- Illinois state flag
- Active: 1862–1865
- Disbanded: September 27, 1865
- Country: United States
- Allegiance: Illinois
- Branch: Volunteers
- Type: Infantry
- Size: Regiment
- Engagements: Battle of Shiloh Siege of Corinth Siege of Vicksburg Action at Overall's Creek Third Battle of Murfreesboro

= 61st Illinois Infantry Regiment =

Infantry regiment of United States Volunteers

The 61st Regiment Illinois Volunteer Infantry was an infantry regiment that served in the Union Army during the American Civil War.

==Service==
The 61st Illinois Infantry was originally organized at Carrollton, Illinois and mustered into Federal service on February 5, 1862. The regiment was mustered out at Nashville, Tennessee, on September 27, 1865.

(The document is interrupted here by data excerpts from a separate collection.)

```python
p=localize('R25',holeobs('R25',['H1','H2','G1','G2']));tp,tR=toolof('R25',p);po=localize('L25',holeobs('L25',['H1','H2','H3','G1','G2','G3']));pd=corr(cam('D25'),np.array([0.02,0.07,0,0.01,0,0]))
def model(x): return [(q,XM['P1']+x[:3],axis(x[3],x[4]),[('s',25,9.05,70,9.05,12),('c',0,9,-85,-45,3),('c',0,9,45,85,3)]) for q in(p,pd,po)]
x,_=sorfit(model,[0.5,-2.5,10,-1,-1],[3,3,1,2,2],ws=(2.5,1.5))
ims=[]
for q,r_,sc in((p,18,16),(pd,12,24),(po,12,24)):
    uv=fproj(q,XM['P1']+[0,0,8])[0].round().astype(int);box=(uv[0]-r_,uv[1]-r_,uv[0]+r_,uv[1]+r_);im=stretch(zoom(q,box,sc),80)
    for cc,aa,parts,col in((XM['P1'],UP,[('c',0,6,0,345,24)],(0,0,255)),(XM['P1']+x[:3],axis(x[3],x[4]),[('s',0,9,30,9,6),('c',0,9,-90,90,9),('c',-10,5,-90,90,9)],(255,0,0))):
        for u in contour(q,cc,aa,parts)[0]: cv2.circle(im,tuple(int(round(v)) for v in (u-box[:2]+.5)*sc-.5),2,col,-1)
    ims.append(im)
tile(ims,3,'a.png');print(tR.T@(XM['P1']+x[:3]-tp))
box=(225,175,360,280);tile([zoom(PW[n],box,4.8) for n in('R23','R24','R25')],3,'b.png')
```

==Total strength and casualties==
The regiment suffered 3 officers and 34 enlisted men who were killed in action or mortally wounded and 4 officers and 183 enlisted men who died of disease, for a total of 224 fatalities.

==Commanders==
- Colonel Jacob Fry, March 26, 1862- May 14, 1863 (resigned)
- Colonel Simon P. Ohr, May 14, 1863- September 14, 1864 (died).
- Colonel Daniel Grass, September 15, 1864- May 15, 1865 (discharged).
- Colonel Jerome B. Nulton, July 18, 1865- September 8, 1865 (mustered out).